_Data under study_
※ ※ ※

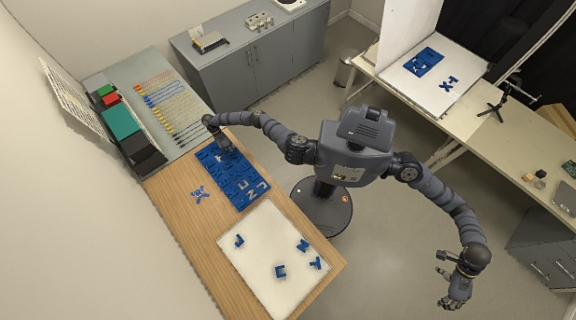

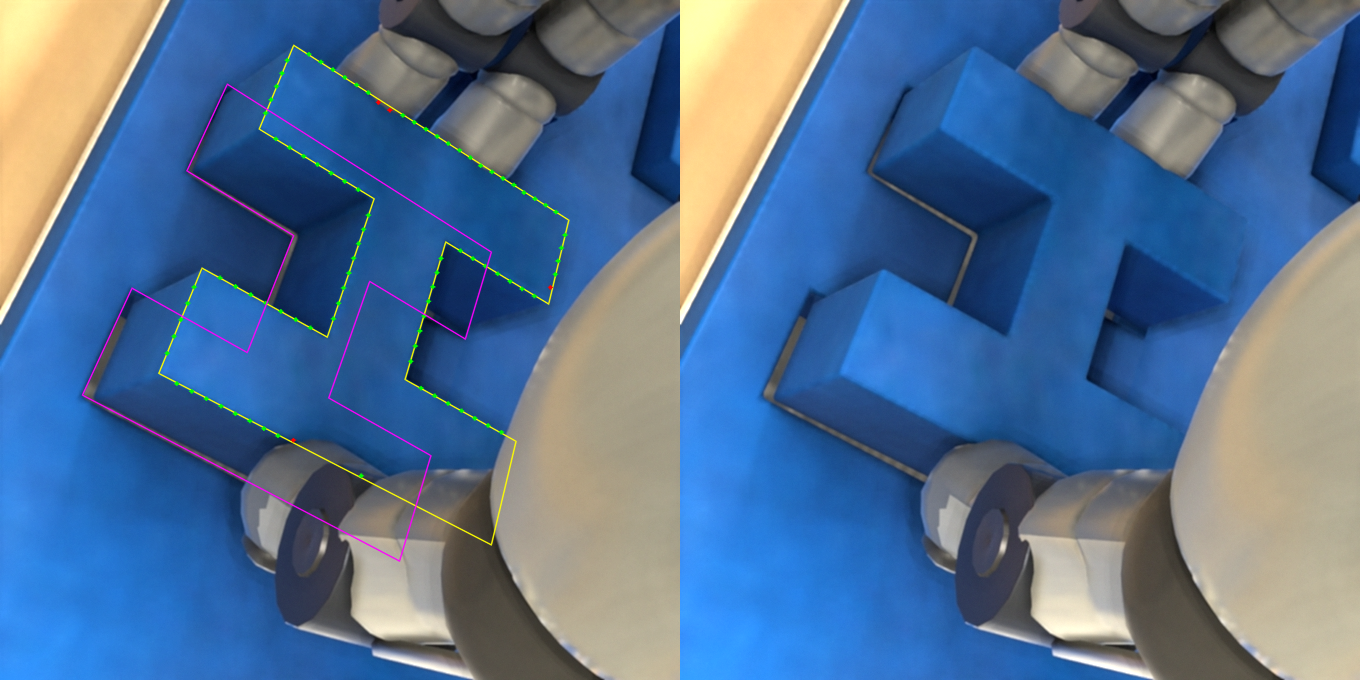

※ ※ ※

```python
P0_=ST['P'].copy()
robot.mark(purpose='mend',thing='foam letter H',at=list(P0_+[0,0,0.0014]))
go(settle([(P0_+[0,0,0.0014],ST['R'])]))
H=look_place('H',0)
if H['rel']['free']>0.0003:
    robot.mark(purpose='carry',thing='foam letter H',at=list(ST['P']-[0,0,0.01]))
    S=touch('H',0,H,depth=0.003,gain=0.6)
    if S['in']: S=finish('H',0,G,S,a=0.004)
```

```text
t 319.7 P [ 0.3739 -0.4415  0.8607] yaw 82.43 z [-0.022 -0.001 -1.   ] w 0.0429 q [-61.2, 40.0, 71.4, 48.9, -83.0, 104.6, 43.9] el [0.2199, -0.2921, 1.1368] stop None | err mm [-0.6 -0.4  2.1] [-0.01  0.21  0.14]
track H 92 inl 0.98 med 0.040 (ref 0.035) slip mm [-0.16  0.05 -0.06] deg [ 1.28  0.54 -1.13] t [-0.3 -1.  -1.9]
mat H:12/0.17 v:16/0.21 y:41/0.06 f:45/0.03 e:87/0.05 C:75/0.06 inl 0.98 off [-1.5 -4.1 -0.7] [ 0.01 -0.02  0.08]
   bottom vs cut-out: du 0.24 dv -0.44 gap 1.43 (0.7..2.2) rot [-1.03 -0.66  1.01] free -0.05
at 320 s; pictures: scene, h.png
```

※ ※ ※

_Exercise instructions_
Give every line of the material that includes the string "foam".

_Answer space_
robot.mark(purpose='mend',thing='foam letter H',at=list(P0_+[0,0,0.0014]))
    robot.mark(purpose='carry',thing='foam letter H',at=list(ST['P']-[0,0,0.01]))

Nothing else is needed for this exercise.